Sir John Murray Murray, QC (9 March 1888 – 10 May 1976) was a South African judge who served as Southern Rhodesia's Chief Justice from 1955 to 1961.

Murray was born in Stellenbosch in what was then known as the Cape Colony, scion of an old and prominent South African family. His father, Charles Murray, was Superintendent of Education in the colony, and his great-grandfather was the Christian pastor Andrew Murray. He read Classics at Victoria College (today the University of Stellenbosch), and then studied at Worcester College, Oxford University. He returned to South Africa in 1910 and soon thereafter was called to the bar in Pretoria.

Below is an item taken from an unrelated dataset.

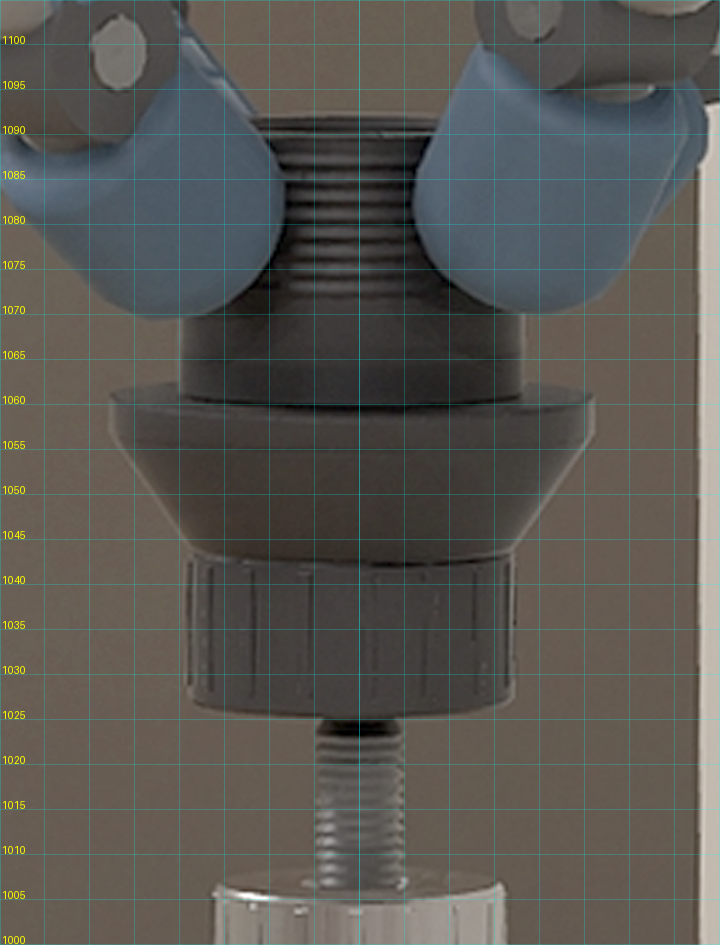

In 1916 he married Fanny Izobel Eugene Booysen, a fellow student at Victoria College. They had 5 children - Neale, Eileen, Donald, Robert and Ewan - born between 1916 and 1925.

He was appointed Queen's Counsel in 1932, and five years later, he became a judge on the Transvaal bench. In 1955, he accepted an offer from the neighbouring territory of Southern Rhodesia to become its Chief Justice; he took office on 1 August that year. Murray was knighted on 14 August 1958. On 9 March 1961, which was his seventy-third birthday, he stepped down and was replaced by Sir Hugh Beadle. Murray retired to Plettenberg Bay, Cape Province, where he died at the age of 88 on 10 May 1976.